Polisi Segera Periksa Eks Wali Kota Depok Sebagai Tersangka

Octavianus Dwi Sutrisno    •    Kamis, 30 Aug 2018 18:51 WIB
kasus korupsi
Polisi Segera Periksa Eks Wali Kota Depok Sebagai Tersangka
Mantan Wali Kota Depok Nur Mahmudi Ismail (tengah) menghindari pertanyaan wartawan usai menjalani pemeriksaan oleh Tim Tindak Pidana Korupsi Unit Kriminal Khusus Reskrim Polresta Depok di Depok, Jawa Barat, Kamis (19/4). ANTARA FOTO/Indrianto Eko Suwarso.

Depok: Penyidik Polresta Depok segera memeriksa mantan Wali Kota Depok, Nur Mahmudi Ismail dalam status sebagai tersangka.

Kapolresta Depok, Kombes Didik Sughiarto mengatakan, waktu pemanggilan dan pemeriksaan akan ditentukan oleh penyidik.

"Status tersangka ditetapkan pada 20 Agustus 2018. Saat ini belum dilakukan pemanggilan (tersangka). Nanti setelah pada saatnya penyidik pembuktian mencukupi, alat bukti cukup pasti pemanggilan," kata Didik di Mapolresta Depok, Jawa Barat, Kamis, 30 Agustus 2018.

Baca: Eks Wali Kota Depok Diduga Korupsi Rp10 Miliar

Didik menjelaskan, alasan pihaknya belum melakukan pengumuman sesaat setelah penetapan tersangka karena alasan teknis penyidikan.

Didik menegaskan, penetapan tersangka sudah dilakukan sesuai prosedur hukum dan bukti yang mencukupi.

"Soal belasan sertifikat tanah itu, yang jelas penyidik akan melakukan proses langkah penyidikan sebagai pembuktian. Ini semua langkah kontruksi hukum yang sudah disusun penyidik," jelas Didik.

Baca: Eks Wali Kota Depok Segera Buka Suara

Nur Mahmudi Ismail ditetapkan sebagai tersangka oleh Penyidik Tipikor Polres Kota Depok.

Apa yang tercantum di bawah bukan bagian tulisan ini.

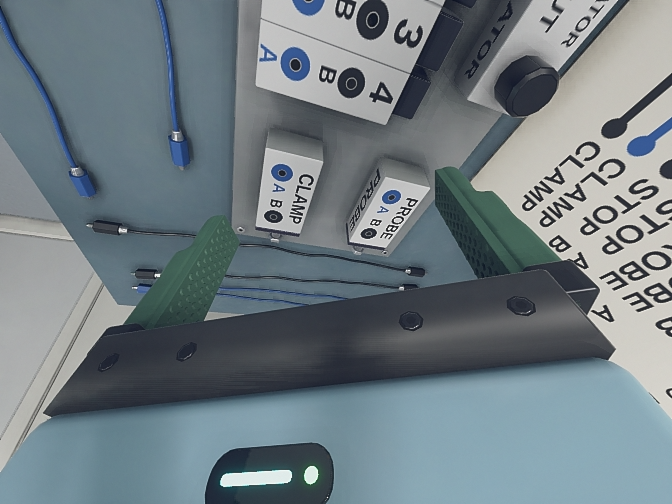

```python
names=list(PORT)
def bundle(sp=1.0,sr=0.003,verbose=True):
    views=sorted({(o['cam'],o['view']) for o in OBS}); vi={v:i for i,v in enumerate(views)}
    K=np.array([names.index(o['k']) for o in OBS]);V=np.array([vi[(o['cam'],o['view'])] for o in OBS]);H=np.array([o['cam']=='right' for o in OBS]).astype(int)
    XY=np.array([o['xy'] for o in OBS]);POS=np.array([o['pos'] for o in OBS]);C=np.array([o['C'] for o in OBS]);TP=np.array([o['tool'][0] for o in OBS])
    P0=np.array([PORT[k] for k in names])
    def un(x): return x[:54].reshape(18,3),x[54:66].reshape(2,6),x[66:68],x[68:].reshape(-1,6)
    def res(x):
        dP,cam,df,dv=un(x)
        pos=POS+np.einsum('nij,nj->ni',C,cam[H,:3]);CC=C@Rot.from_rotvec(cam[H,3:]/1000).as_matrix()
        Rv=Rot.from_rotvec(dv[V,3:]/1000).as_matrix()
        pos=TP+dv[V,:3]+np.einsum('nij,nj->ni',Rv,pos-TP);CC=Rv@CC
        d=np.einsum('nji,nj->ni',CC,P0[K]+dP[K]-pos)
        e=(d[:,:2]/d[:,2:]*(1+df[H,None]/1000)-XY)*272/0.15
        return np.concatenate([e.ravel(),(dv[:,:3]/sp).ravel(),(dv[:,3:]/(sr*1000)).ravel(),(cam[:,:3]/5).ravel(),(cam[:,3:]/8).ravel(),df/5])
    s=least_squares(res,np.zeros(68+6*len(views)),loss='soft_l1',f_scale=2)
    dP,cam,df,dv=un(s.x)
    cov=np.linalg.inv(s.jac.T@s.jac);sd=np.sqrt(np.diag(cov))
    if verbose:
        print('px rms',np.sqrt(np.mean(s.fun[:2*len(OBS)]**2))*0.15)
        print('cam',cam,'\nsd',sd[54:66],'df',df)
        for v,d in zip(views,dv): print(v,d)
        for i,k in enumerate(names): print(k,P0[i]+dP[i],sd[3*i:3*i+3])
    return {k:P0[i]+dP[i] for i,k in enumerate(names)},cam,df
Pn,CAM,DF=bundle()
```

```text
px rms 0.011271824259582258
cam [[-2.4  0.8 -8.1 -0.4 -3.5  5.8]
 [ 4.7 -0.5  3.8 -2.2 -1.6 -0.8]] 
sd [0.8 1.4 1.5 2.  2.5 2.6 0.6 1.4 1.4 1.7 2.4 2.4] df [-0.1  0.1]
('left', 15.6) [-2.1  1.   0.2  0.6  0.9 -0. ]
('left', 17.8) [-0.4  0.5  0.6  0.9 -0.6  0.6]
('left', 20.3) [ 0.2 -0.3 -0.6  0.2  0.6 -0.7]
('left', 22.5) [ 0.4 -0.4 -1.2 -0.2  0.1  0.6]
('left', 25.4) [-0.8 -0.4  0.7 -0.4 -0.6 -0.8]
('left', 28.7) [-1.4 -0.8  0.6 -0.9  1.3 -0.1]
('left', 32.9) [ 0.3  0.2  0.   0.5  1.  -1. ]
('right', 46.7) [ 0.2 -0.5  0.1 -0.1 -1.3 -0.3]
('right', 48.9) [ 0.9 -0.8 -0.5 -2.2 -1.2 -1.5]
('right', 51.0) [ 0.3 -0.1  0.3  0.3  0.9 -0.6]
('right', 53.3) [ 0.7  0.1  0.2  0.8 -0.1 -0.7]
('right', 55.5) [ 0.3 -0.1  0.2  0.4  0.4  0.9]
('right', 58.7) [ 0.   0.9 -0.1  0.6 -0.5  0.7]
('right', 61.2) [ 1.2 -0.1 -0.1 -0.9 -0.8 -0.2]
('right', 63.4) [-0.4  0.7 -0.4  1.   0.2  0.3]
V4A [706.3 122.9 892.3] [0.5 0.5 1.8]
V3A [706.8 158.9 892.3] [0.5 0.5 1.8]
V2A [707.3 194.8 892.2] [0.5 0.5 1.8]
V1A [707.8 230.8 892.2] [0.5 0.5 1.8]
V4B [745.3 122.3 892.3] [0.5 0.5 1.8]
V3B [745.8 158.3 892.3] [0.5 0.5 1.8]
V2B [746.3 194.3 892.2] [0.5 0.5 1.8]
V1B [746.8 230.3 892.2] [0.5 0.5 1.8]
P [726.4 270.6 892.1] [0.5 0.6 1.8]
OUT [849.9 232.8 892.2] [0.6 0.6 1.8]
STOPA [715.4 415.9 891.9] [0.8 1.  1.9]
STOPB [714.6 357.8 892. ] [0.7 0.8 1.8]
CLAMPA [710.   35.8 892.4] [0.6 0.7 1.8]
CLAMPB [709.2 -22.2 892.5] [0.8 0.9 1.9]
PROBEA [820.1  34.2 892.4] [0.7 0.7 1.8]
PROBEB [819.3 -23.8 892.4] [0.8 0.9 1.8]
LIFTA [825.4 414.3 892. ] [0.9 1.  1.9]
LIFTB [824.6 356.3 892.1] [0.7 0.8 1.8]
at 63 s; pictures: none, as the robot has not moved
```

Ia terkait kasus dugaan korupsi proyek pengadaan lahan untuk pelebaran Jalan Nangka, Kelurahan Sukamaju baru, Kecamatan Tapos, Kota Depok.

Dari perbuatan Nur Mahmudi, polisi menduga negara mengalami kerugian sekitar Rp10 miliar.

Nur Mahmudi ditetapkan sebagai tersangka bersama dengan mantan Sekretaris daerah (Sekda) Kota Depok Harry Prihanto. Keduanya ditetapkan sebagai tersangka setelah penyidik menerima hasil audit Badan Pemeriksa Keuangan dan Pembangunan (BPKP) Jawa Barat.